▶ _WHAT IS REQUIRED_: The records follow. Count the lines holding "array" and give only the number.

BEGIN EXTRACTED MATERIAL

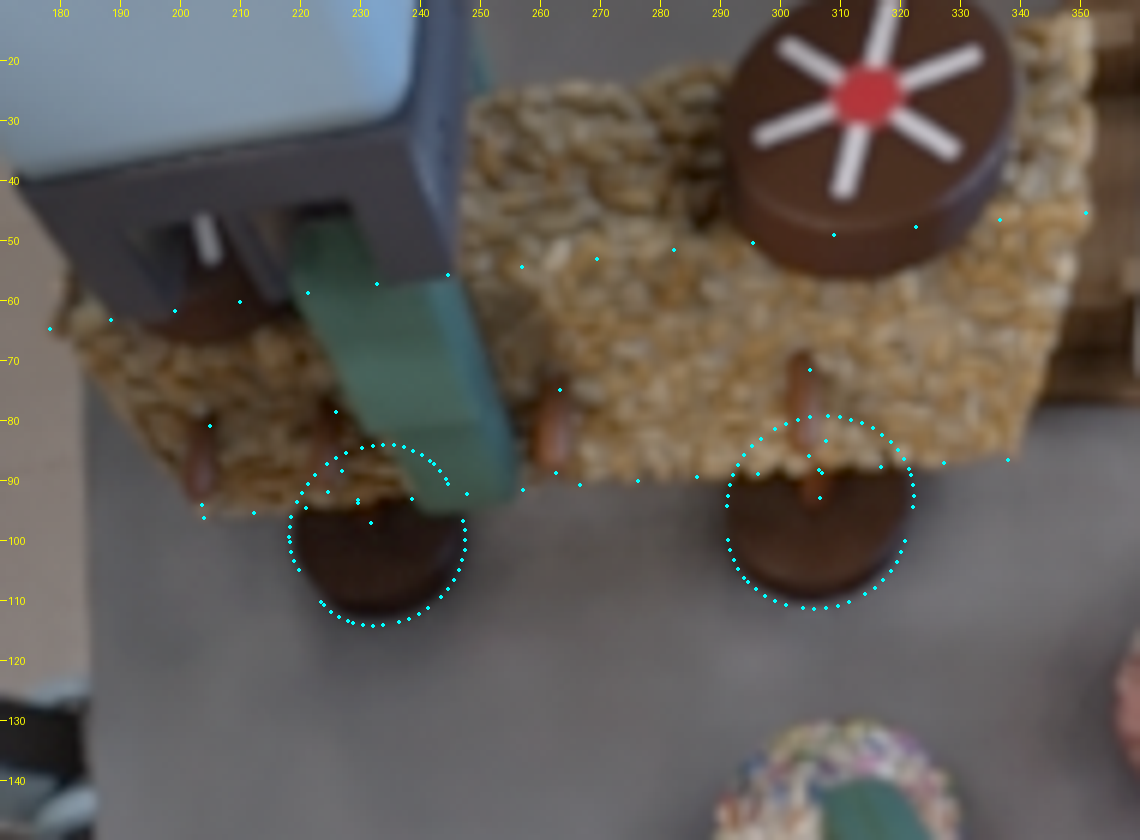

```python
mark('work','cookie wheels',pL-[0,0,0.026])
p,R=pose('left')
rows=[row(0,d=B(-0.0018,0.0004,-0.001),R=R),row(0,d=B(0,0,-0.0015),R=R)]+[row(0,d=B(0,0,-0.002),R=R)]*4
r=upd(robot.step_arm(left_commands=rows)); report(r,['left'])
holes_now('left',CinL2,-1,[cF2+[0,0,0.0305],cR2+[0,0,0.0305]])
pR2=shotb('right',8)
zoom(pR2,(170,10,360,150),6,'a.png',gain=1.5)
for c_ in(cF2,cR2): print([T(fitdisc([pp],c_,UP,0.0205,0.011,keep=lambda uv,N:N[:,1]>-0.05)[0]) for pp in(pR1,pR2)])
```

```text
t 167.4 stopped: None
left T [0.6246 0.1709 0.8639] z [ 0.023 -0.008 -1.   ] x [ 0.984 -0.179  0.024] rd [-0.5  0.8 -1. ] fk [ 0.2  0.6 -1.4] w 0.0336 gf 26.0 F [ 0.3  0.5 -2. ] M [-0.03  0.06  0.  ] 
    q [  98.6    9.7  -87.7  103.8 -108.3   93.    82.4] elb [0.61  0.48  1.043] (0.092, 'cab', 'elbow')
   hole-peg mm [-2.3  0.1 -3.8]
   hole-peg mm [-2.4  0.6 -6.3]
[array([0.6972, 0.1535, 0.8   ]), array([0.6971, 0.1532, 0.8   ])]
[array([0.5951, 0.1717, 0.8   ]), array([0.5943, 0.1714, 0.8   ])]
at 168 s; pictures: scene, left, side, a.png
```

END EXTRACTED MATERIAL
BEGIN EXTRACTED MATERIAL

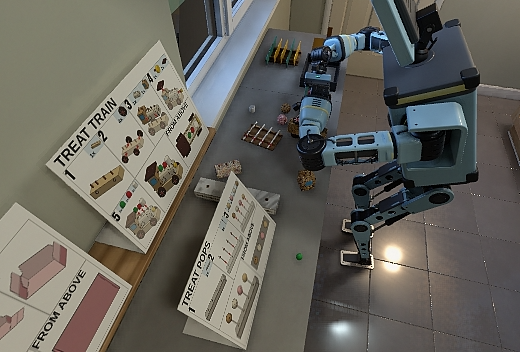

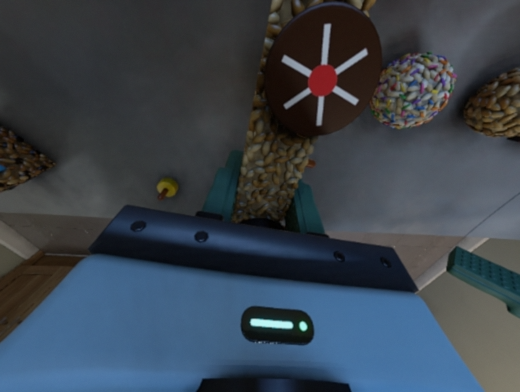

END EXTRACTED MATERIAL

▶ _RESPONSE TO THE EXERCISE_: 2